A starred review at Kirkus Reviews called The Magician's Daughter "a coming-of-age ... gem ... from a talented writer". The reviewer praised Parry's "worldbuilding skills" and her "magic systems that are both easily understandable and ... immersive". Publishers Weekly described this historical fantasy as a "well-researched ... mix of bildungsroman and love letter to the 19th-century English canon". The reviewer noted that Parry's notion that magic is a nonrenewable resource "works wonderfully as a metaphor for capitalism after 19th-century industrialization".

Chris Kluwe wrote in Lightspeed magazine that The Magician's Daughter is a "contemplative character study hearkening back to classic English fantasy, but lively enough to feel modern in its fairy-tale glamour". He said it reminded him of "that languid sophistication present in C. S. Lewis' The Chronicles of Narnia, and Neil Gaiman's Stardust". Kluwe noted that Parry's novel "takes its time getting to where it wants to go", but found the journey "delightful reading". He added that even the "occasional musing ... manages to condense an extremely complicated set of ideas into the kind of obvious fairy-tale wisdom that is a type of magic of its own." In a review in The Historical Novels Review, J. Lynn Else called the book "an entertaining story about magic, miracles, and found family". She said this coming-of-age story "thoughtfully explores personal growth and changing familial relationships". Else added that the magic in the novel is gradually revealed and does not overwhelm Parry's world building.
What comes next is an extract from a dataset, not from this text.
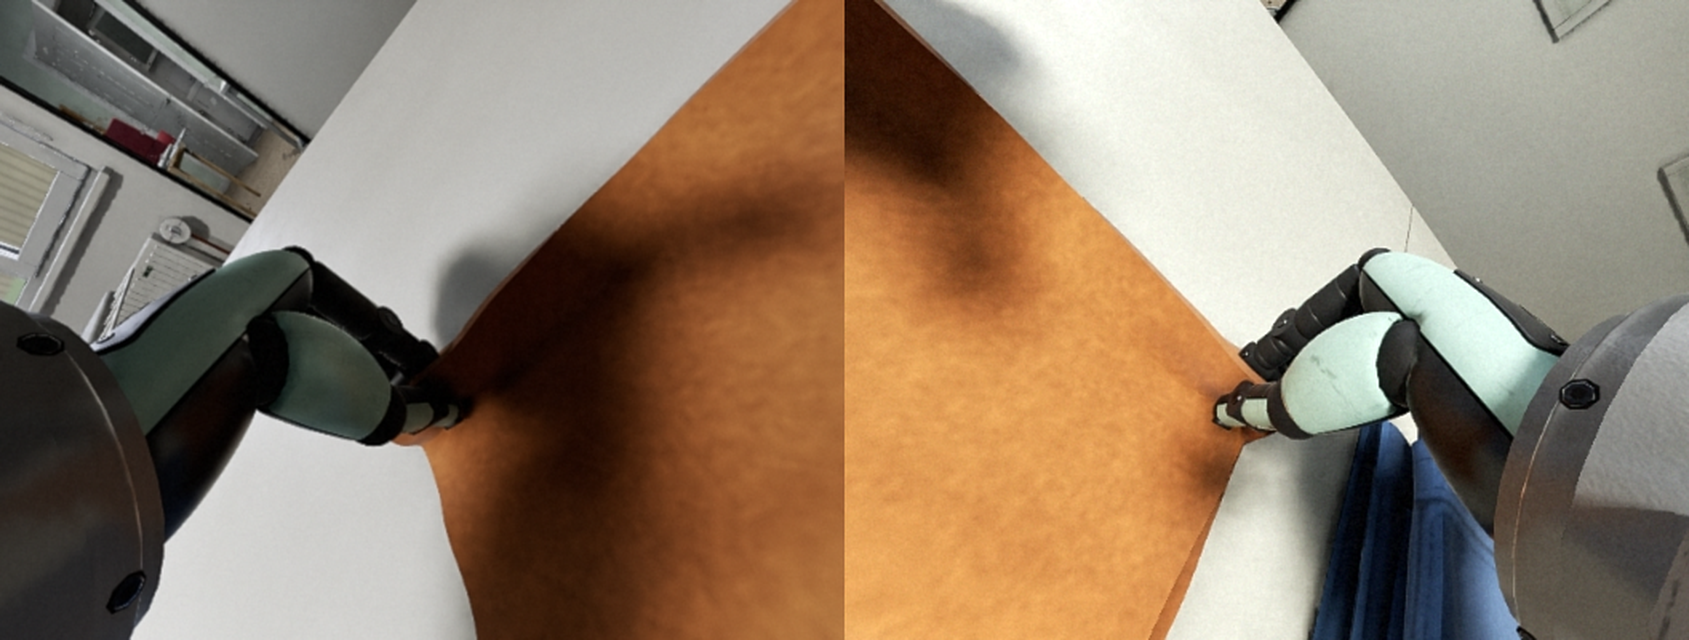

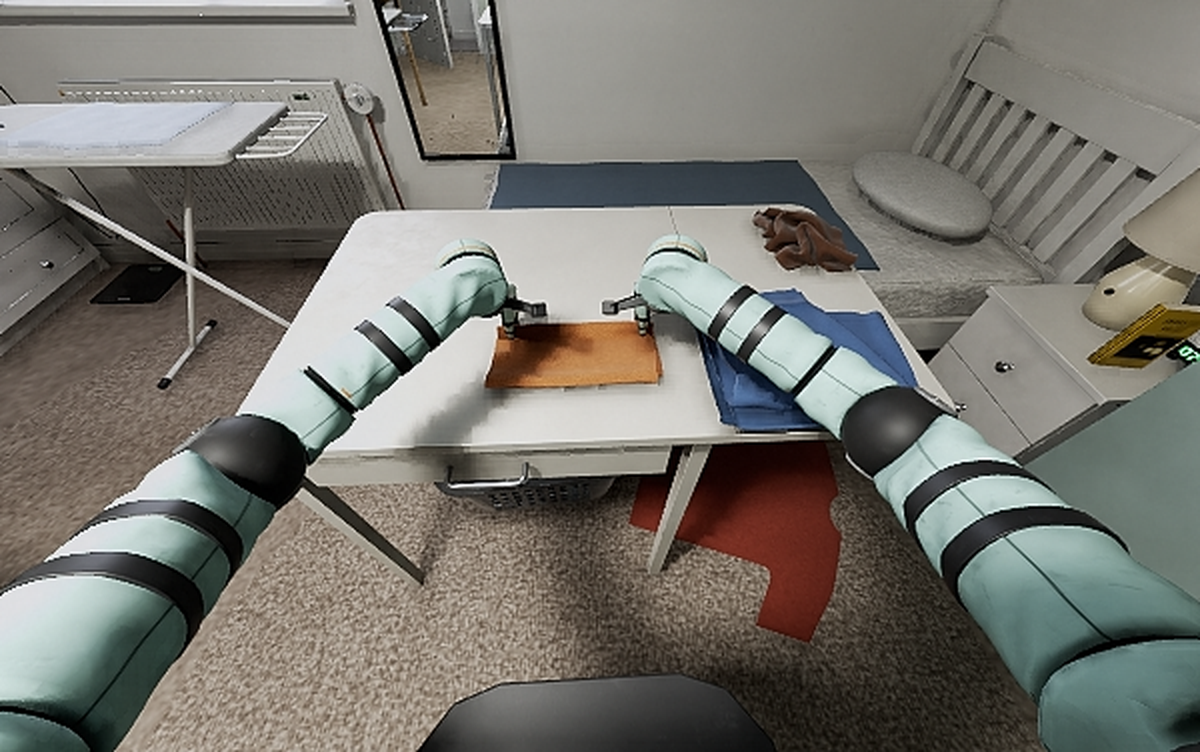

Writing in a review in Locus magazine, Liz Bourke described The Magician's Daughter as "a gorgeously atmospheric coming-of-age novel" that is "rich, detailed [and] full of sense and feeling". She called it "a triumph of skill and technique" with "imagery [that] is really striking." But Bourke complained that the book would have been even better had it dwelt more on the historical setting of the narrative. She stated that the story takes place in 1912 where Rowan, an Irish mage, is in conflict with the British Magicians' Council, yet nowhere does Parry mention the ongoing Irish Problem and the Home Rule Crisis at the time. Bourke opined that The Magician's Daughter "misses – or worse, dismisses as not interesting – part of the historical context that might well have fundamentally influenced its thematic treatment of power and marginalisation: a theme that ... defines [the novel's] shape and weight, its lasting, thought-provoking heft."